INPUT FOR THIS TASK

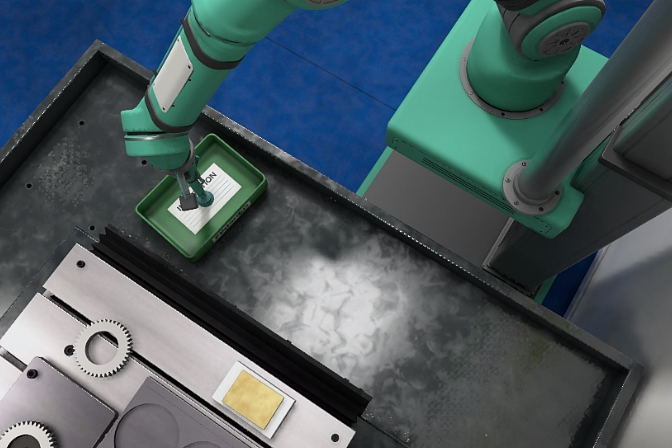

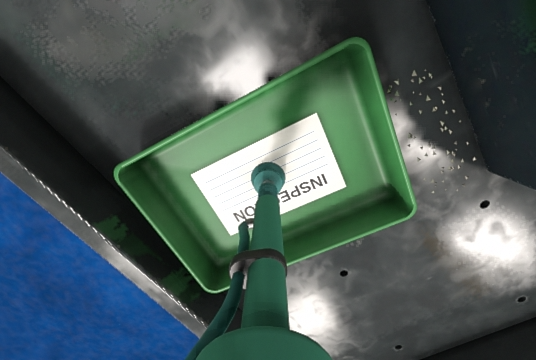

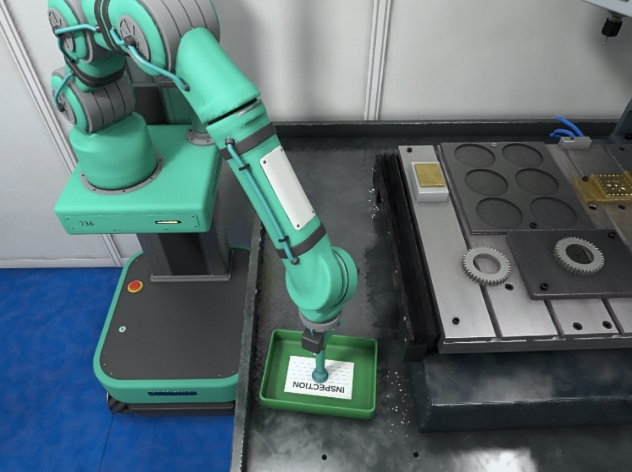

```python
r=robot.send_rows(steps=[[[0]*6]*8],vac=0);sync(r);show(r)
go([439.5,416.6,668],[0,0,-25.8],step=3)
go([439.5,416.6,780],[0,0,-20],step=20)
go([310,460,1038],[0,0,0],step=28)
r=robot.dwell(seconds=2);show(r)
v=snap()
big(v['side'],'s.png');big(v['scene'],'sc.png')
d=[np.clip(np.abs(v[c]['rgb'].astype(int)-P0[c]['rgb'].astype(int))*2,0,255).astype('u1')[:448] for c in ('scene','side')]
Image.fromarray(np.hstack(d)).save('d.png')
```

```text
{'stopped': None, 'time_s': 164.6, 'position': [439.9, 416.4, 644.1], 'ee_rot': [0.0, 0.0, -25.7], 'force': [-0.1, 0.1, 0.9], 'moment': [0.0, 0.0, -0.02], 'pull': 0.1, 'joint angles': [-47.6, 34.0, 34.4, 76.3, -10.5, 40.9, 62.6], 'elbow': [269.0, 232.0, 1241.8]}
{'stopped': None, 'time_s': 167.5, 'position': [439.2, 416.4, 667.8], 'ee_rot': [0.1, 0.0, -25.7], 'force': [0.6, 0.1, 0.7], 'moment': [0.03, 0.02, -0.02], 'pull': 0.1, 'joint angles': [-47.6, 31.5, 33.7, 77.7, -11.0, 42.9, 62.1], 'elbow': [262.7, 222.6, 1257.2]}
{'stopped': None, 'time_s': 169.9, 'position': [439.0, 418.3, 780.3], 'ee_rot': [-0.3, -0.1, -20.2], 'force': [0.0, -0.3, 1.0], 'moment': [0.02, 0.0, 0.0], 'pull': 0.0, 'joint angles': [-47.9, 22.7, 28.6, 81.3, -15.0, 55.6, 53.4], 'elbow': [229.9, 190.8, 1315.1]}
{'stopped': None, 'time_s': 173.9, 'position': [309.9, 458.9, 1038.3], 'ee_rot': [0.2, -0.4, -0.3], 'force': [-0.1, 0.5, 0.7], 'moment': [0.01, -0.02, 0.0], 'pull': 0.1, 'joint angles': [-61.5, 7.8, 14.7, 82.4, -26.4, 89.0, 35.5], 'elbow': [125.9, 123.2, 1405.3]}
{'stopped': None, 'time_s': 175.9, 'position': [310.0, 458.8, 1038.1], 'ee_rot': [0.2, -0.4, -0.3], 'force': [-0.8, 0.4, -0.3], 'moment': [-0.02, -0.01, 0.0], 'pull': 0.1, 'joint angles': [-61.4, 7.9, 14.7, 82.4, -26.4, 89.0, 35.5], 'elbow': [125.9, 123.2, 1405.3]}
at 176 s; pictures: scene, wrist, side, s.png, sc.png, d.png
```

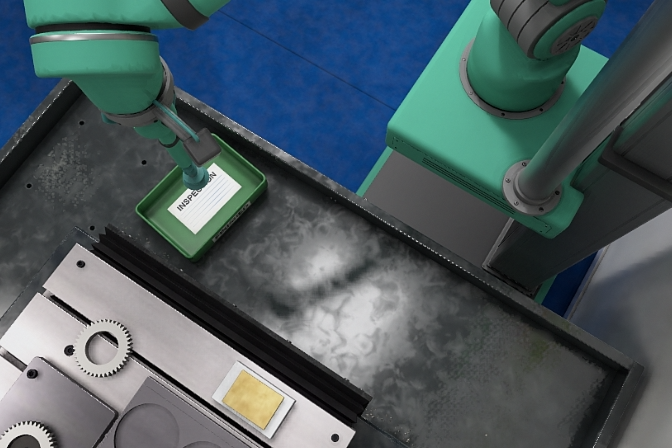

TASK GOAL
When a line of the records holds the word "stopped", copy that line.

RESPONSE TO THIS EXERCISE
{'stopped': None, 'time_s': 164.6, 'position': [439.9, 416.4, 644.1], 'ee_rot': [0.0, 0.0, -25.7], 'force': [-0.1, 0.1, 0.9], 'moment': [0.0, 0.0, -0.02], 'pull': 0.1, 'joint angles': [-47.6, 34.0, 34.4, 76.3, -10.5, 40.9, 62.6], 'elbow': [269.0, 232.0, 1241.8]}
{'stopped': None, 'time_s': 167.5, 'position': [439.2, 416.4, 667.8], 'ee_rot': [0.1, 0.0, -25.7], 'force': [0.6, 0.1, 0.7], 'moment': [0.03, 0.02, -0.02], 'pull': 0.1, 'joint angles': [-47.6, 31.5, 33.7, 77.7, -11.0, 42.9, 62.1], 'elbow': [262.7, 222.6, 1257.2]}
{'stopped': None, 'time_s': 169.9, 'position': [439.0, 418.3, 780.3], 'ee_rot': [-0.3, -0.1, -20.2], 'force': [0.0, -0.3, 1.0], 'moment': [0.02, 0.0, 0.0], 'pull': 0.0, 'joint angles': [-47.9, 22.7, 28.6, 81.3, -15.0, 55.6, 53.4], 'elbow': [229.9, 190.8, 1315.1]}
{'stopped': None, 'time_s': 173.9, 'position': [309.9, 458.9, 1038.3], 'ee_rot': [0.2, -0.4, -0.3], 'force': [-0.1, 0.5, 0.7], 'moment': [0.01, -0.02, 0.0], 'pull': 0.1, 'joint angles': [-61.5, 7.8, 14.7, 82.4, -26.4, 89.0, 35.5], 'elbow': [125.9, 123.2, 1405.3]}
{'stopped': None, 'time_s': 175.9, 'position': [310.0, 458.8, 1038.1], 'ee_rot': [0.2, -0.4, -0.3], 'force': [-0.8, 0.4, -0.3], 'moment': [-0.02, -0.01, 0.0], 'pull': 0.1, 'joint angles': [-61.4, 7.9, 14.7, 82.4, -26.4, 89.0, 35.5], 'elbow': [125.9, 123.2, 1405.3]}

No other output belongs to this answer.